Optionally, microalignment means (not shown) may be used to ensure
that the cover plate and the substrate move in proper
alignment.
FIGS. 6B-6F schematically depicts the inventive device in top
through view, wherein the solid lines indicate features associated
with the cover plate 30 and dotted lines indicate features
associated with the substrate 10. FIG. 6B depicts a configuration
of the device in which the substrate mixing microchannels 16A, 16B,
and 16C are aligned with cover plate mixing channels 36A, 36B, and
36C, respectively. In such a configuration, only the aligned
microchannels fluidly communicate each other. No fluid
communication is provided between any two substrate mixing
microchannels. Similarly, none of the mixing microchannels in the
cover plate are in fluid communication with each other. In
contrast, when the cover plate 30 is rotated approximately
60.degree. from the substrate 10, as depicted in FIG. 6C, all
mixing microchannels 16A, 16B, 16C, 36A, 36B, and 36C fluidly
communicate with each other. Accordingly, FIGS. 6B and 6C
illustrates an exemplary valving and/or flow switching application
associated with the inventive device.
In operation, the inventive device may be provided in the
configuration depicted in FIG. 6B. In addition, inlet conduits 20A,
20B, and 20C may be provided in fluid communication with first
fluid source 54, second fluid source 58 and third fluid source 62,
respectively. Under an appropriate motive force, mixing features
16A and 36A may be filled with a first fluid. Similarly, mixing
features 16B and 36B may be filled with a second fluid, and mixing
features 16C and 36C may be filled with a third fluid.

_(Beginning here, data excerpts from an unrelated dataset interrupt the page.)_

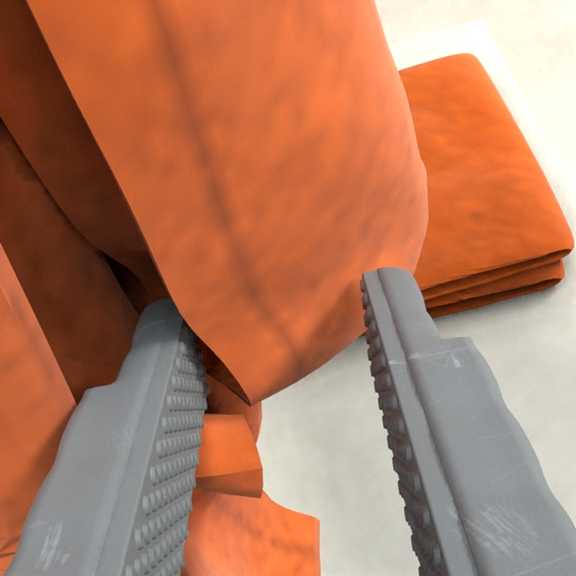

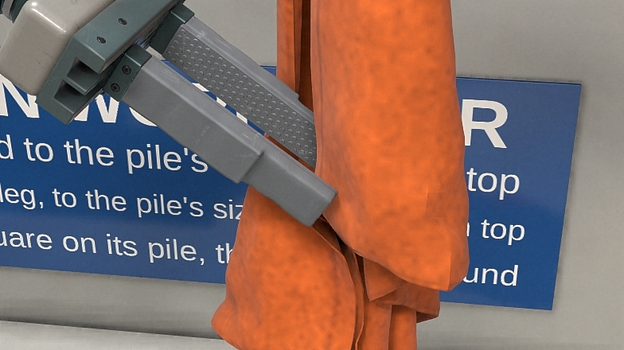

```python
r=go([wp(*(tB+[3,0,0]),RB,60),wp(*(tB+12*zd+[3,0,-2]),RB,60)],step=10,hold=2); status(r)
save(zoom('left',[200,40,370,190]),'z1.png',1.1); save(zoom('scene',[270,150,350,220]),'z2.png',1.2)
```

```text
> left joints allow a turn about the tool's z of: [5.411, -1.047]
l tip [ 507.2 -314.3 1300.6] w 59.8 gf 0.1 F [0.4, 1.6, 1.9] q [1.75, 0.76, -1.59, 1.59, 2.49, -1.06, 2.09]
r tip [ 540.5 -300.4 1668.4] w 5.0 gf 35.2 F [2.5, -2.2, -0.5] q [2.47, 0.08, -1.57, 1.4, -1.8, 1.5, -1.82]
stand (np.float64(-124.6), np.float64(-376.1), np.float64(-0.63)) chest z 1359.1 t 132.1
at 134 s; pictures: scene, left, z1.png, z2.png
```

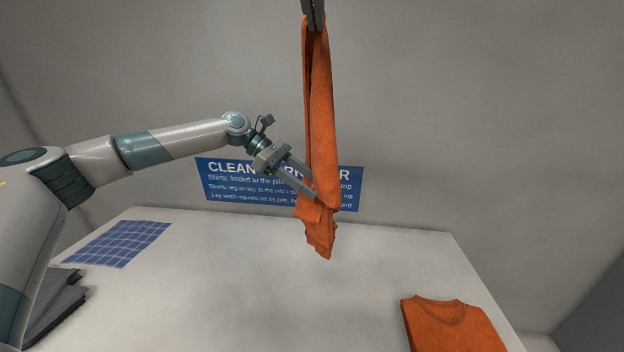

When the cover plate 30 is rotated approximately 120.degree. with
respect to the substrate 10, as depicted in FIG. 6D, the substrate
mixing microchannel 16A becomes aligned with cover plate mixing
microchannel 36C. Similarly, microchannel 16B becomes aligned with
cover plate mixing microchannel 36A, and microchannel 16C becomes
aligned with cover plate mixing microchannel 36B. By providing
oscillating rotational sliding movement between the substrate 10
and cover plate 30 in the manner depicted in FIGS. 6E and 6F, shear
forces will be generated within the fluids in the microchannels. As
a result, the first and second fluids will be mixed in
microchannels 16A and 36B, the second and third fluids will be
mixed in microchannels 16B and 36C, and the first and third fluids
will be mixed in microchannels 16C and 36A.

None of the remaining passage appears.